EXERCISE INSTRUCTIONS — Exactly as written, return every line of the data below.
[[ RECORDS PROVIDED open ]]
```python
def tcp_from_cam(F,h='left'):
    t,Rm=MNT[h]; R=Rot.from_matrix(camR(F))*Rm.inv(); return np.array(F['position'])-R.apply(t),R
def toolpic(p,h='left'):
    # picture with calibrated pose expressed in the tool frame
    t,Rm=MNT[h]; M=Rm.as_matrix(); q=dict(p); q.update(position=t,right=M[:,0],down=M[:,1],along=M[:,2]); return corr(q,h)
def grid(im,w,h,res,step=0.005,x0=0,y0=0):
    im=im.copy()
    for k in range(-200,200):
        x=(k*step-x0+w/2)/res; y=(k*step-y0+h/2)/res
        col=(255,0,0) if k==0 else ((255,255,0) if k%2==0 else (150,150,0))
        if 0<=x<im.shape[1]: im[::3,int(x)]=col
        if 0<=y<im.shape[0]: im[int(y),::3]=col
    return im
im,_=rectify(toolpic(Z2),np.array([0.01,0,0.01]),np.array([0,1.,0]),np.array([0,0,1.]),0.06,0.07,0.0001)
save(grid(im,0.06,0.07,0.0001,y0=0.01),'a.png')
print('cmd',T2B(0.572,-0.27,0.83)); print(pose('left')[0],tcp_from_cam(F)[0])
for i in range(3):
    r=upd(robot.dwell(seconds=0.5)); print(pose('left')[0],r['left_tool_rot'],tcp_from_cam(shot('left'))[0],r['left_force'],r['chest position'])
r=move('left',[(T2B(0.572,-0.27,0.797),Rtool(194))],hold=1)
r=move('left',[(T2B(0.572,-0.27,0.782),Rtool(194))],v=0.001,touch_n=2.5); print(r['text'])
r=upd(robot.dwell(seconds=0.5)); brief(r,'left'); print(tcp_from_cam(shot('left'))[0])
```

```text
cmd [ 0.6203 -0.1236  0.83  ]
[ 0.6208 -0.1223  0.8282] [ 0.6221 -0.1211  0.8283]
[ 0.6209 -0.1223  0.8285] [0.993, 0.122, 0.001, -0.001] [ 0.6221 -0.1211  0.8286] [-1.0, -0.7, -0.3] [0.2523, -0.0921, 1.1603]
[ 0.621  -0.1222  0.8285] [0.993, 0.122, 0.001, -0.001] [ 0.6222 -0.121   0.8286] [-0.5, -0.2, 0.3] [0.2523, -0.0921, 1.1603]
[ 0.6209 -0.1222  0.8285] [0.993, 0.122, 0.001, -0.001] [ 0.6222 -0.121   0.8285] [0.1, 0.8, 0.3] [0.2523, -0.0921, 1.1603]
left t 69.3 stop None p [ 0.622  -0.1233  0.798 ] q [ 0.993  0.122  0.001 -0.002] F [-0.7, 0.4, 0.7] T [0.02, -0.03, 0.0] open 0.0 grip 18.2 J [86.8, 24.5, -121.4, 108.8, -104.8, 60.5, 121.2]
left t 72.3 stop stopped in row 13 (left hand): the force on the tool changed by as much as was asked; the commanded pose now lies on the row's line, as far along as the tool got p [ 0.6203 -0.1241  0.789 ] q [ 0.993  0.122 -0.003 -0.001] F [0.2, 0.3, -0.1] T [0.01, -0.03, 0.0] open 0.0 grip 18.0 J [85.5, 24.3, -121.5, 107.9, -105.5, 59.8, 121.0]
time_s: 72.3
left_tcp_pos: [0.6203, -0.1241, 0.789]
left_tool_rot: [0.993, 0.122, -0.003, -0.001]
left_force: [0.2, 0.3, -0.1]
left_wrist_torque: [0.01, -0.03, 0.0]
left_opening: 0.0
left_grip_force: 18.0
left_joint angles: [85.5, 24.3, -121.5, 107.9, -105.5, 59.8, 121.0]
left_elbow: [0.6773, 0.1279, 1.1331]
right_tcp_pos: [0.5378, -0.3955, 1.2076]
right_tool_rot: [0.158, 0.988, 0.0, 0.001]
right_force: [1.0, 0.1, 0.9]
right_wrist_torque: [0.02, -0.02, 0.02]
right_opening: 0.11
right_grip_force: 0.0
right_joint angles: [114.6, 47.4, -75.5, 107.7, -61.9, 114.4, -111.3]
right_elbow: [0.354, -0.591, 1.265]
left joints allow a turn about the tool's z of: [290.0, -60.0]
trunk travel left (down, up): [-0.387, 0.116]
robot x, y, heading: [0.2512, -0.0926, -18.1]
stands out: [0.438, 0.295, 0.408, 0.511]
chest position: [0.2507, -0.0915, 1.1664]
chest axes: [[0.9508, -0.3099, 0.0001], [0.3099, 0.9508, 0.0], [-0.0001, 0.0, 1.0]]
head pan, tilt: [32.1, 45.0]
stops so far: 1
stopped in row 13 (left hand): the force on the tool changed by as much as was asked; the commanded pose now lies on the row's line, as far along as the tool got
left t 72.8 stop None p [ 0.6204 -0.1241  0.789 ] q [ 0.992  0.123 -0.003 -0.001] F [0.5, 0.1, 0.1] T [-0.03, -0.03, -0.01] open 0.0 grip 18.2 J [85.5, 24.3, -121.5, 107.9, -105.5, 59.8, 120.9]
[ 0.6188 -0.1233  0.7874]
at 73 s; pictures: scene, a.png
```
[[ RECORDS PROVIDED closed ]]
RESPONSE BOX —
```python
def tcp_from_cam(F,h='left'):
    t,Rm=MNT[h]; R=Rot.from_matrix(camR(F))*Rm.inv(); return np.array(F['position'])-R.apply(t),R
def toolpic(p,h='left'):
    # picture with calibrated pose expressed in the tool frame
    t,Rm=MNT[h]; M=Rm.as_matrix(); q=dict(p); q.update(position=t,right=M[:,0],down=M[:,1],along=M[:,2]); return corr(q,h)
def grid(im,w,h,res,step=0.005,x0=0,y0=0):
    im=im.copy()
    for k in range(-200,200):
        x=(k*step-x0+w/2)/res; y=(k*step-y0+h/2)/res
        col=(255,0,0) if k==0 else ((255,255,0) if k%2==0 else (150,150,0))
        if 0<=x<im.shape[1]: im[::3,int(x)]=col
        if 0<=y<im.shape[0]: im[int(y),::3]=col
    return im
im,_=rectify(toolpic(Z2),np.array([0.01,0,0.01]),np.array([0,1.,0]),np.array([0,0,1.]),0.06,0.07,0.0001)
save(grid(im,0.06,0.07,0.0001,y0=0.01),'a.png')
print('cmd',T2B(0.572,-0.27,0.83)); print(pose('left')[0],tcp_from_cam(F)[0])
for i in range(3):
    r=upd(robot.dwell(seconds=0.5)); print(pose('left')[0],r['left_tool_rot'],tcp_from_cam(shot('left'))[0],r['left_force'],r['chest position'])
r=move('left',[(T2B(0.572,-0.27,0.797),Rtool(194))],hold=1)
r=move('left',[(T2B(0.572,-0.27,0.782),Rtool(194))],v=0.001,touch_n=2.5); print(r['text'])
r=upd(robot.dwell(seconds=0.5)); brief(r,'left'); print(tcp_from_cam(shot('left'))[0])
```

```text
cmd [ 0.6203 -0.1236  0.83  ]
[ 0.6208 -0.1223  0.8282] [ 0.6221 -0.1211  0.8283]
[ 0.6209 -0.1223  0.8285] [0.993, 0.122, 0.001, -0.001] [ 0.6221 -0.1211  0.8286] [-1.0, -0.7, -0.3] [0.2523, -0.0921, 1.1603]
[ 0.621  -0.1222  0.8285] [0.993, 0.122, 0.001, -0.001] [ 0.6222 -0.121   0.8286] [-0.5, -0.2, 0.3] [0.2523, -0.0921, 1.1603]
[ 0.6209 -0.1222  0.8285] [0.993, 0.122, 0.001, -0.001] [ 0.6222 -0.121   0.8285] [0.1, 0.8, 0.3] [0.2523, -0.0921, 1.1603]
left t 69.3 stop None p [ 0.622  -0.1233  0.798 ] q [ 0.993  0.122  0.001 -0.002] F [-0.7, 0.4, 0.7] T [0.02, -0.03, 0.0] open 0.0 grip 18.2 J [86.8, 24.5, -121.4, 108.8, -104.8, 60.5, 121.2]
left t 72.3 stop stopped in row 13 (left hand): the force on the tool changed by as much as was asked; the commanded pose now lies on the row's line, as far along as the tool got p [ 0.6203 -0.1241  0.789 ] q [ 0.993  0.122 -0.003 -0.001] F [0.2, 0.3, -0.1] T [0.01, -0.03, 0.0] open 0.0 grip 18.0 J [85.5, 24.3, -121.5, 107.9, -105.5, 59.8, 121.0]
time_s: 72.3
left_tcp_pos: [0.6203, -0.1241, 0.789]
left_tool_rot: [0.993, 0.122, -0.003, -0.001]
left_force: [0.2, 0.3, -0.1]
left_wrist_torque: [0.01, -0.03, 0.0]
left_opening: 0.0
left_grip_force: 18.0
left_joint angles: [85.5, 24.3, -121.5, 107.9, -105.5, 59.8, 121.0]
left_elbow: [0.6773, 0.1279, 1.1331]
right_tcp_pos: [0.5378, -0.3955, 1.2076]
right_tool_rot: [0.158, 0.988, 0.0, 0.001]
right_force: [1.0, 0.1, 0.9]
right_wrist_torque: [0.02, -0.02, 0.02]
right_opening: 0.11
right_grip_force: 0.0
right_joint angles: [114.6, 47.4, -75.5, 107.7, -61.9, 114.4, -111.3]
right_elbow: [0.354, -0.591, 1.265]
left joints allow a turn about the tool's z of: [290.0, -60.0]
trunk travel left (down, up): [-0.387, 0.116]
robot x, y, heading: [0.2512, -0.0926, -18.1]
stands out: [0.438, 0.295, 0.408, 0.511]
chest position: [0.2507, -0.0915, 1.1664]
chest axes: [[0.9508, -0.3099, 0.0001], [0.3099, 0.9508, 0.0], [-0.0001, 0.0, 1.0]]
head pan, tilt: [32.1, 45.0]
stops so far: 1
stopped in row 13 (left hand): the force on the tool changed by as much as was asked; the commanded pose now lies on the row's line, as far along as the tool got
left t 72.8 stop None p [ 0.6204 -0.1241  0.789 ] q [ 0.992  0.123 -0.003 -0.001] F [0.5, 0.1, 0.1] T [-0.03, -0.03, -0.01] open 0.0 grip 18.2 J [85.5, 24.3, -121.5, 107.9, -105.5, 59.8, 120.9]
[ 0.6188 -0.1233  0.7874]
at 73 s; pictures: scene, a.png
```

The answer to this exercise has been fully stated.